Supreme Court of Montana

June 6, 2017

TEURAY JERI CORNELL, Petitioner and Appellant,
v.
STATE OF MONTANA, Respondent and Appellee.

          Submitted on Briefs: May 3, 2017

         APPEAL FROM: District Court of the Fourth Judicial District, In and For the County of Missoula, Cause No. DC 10-232 Honorable Robert L. Deschamps, III, Presiding Judge

          For Appellant: Teuray Jeri Cornell, Self-Represented, Shelby, Montana

          For Appellee: Timothy C. Fox, Montana Attorney General, Micheal S. Wellenstein, Assistant Attorney General, Helena, Montana, Kirsten Pabst, Missoula County Attorney, Shaun Donovan, Deputy County Attorney, Missoula, Montana

          Beth Baker Justice

         ¶1 Pursuant to Section I, Paragraph 3(c), Montana Supreme Court Internal Operating Rules, this case is decided by memorandum opinion and shall not be cited and does not serve as precedent. Its case title, cause number, and disposition shall be included in this Court's quarterly list of noncitable cases published in the Pacific Reporter and Montana Reports.

         ¶2 Teuray Cornell appeals the Fourth Judicial District Court's denial of his motion for clarification and modification of the court's order granting his request for credit for time served. We affirm.

         ¶3 In August 2010, the District Court sentenced Cornell to the Department of Corrections (DOC) for ten years with eight years suspended for conspiracy to commit theft. The court sentenced Cornell in December 2010 to a concurrent sentence with the DOC for twenty years with nineteen years suspended for criminal distribution of dangerous drugs.

         ¶4 The District Court revoked both sentences in April 2013 because Cornell violated the terms and conditions of his judgments multiple times. The court imposed a sentence of eight years with three suspended on the conspiracy charge and nineteen years with fourteen suspended on the drug charge. The court again ordered the sentences to run concurrently. Neither revocation judgment said anything about allowing credit for elapsed time.

         ¶5 Cornell asked the District Court to grant him credit against the new sentence in the drug case for the time he already had served on his original sentences. In February 2016, the court issued an order granting Cornell credit against the fourteen-year suspended portion of his sentence in the drug case for "one year and 28 days of time between June 1, 2011 and June 28, 2012 [that] he was serving" in the conspiracy case. It is unclear from the record how the court calculated Cornell's time served in the conspiracy case. During the period of time the court identified-June 1, 2011 to June 28, 2012-Cornell spent time at Montana State Prison, the Missoula County Detention Facility, and out on parole.
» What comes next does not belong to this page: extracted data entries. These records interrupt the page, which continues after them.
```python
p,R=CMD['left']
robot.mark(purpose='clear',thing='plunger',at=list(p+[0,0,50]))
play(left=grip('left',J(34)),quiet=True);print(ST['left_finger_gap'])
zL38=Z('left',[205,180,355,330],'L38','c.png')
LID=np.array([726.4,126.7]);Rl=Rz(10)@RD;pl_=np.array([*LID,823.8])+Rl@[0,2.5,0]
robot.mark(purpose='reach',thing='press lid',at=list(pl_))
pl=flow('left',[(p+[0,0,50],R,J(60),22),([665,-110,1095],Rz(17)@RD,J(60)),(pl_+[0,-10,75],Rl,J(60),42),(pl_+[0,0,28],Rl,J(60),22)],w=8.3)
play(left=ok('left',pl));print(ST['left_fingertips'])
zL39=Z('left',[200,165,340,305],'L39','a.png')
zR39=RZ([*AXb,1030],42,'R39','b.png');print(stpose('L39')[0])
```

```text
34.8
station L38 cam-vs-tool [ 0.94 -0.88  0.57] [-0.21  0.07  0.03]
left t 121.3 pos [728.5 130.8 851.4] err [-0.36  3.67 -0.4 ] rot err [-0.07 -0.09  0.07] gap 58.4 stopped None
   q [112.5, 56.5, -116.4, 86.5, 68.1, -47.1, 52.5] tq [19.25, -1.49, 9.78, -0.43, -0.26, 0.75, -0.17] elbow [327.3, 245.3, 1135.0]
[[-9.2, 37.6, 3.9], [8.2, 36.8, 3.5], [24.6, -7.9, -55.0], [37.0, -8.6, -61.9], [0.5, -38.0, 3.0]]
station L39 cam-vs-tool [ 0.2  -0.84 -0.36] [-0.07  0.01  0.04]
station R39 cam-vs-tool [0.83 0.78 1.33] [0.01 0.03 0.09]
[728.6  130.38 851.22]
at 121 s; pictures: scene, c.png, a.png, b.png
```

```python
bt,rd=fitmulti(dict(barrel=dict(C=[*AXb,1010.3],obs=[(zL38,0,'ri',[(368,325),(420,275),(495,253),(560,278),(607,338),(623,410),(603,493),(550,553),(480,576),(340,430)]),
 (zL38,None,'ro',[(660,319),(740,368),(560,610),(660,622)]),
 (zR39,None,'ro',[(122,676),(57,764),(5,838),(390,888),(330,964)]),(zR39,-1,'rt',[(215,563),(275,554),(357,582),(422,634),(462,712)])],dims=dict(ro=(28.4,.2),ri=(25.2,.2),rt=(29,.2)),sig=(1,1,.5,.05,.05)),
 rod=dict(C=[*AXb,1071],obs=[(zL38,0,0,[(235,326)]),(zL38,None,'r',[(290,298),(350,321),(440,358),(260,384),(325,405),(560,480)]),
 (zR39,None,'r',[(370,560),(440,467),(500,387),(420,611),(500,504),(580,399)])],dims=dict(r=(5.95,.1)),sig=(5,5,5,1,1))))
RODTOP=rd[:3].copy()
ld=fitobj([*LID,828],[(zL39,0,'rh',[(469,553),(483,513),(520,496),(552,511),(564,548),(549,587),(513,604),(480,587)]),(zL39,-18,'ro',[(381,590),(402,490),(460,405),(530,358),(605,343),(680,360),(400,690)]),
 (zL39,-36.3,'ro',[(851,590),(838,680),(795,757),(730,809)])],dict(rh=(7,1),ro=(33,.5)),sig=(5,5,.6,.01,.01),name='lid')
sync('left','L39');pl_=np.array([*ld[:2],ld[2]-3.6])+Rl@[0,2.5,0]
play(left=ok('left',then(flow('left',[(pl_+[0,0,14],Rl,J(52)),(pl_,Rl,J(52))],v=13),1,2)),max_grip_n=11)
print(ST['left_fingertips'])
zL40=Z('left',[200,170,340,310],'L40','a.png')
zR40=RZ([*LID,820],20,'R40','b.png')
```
         ¶6 Cornell filed a motion for clarification and modification of the District Court's order in April 2016. Cornell requested that the court give him credit against the incarceration portion of his sentence in the drug case rather than against the suspended portion. The District Court denied Cornell's motion.

         ¶7 Appearing pro se on appeal, Cornell argues that the District Court improperly applied § 46-18-403, MCA. He contends that the statute requires that credit for time served must be applied against the actual incarceration time, not the suspended portion of a sentence. He requests that we remand with instructions to credit his time served in the conspiracy case against the incarceration period of his drug sentence.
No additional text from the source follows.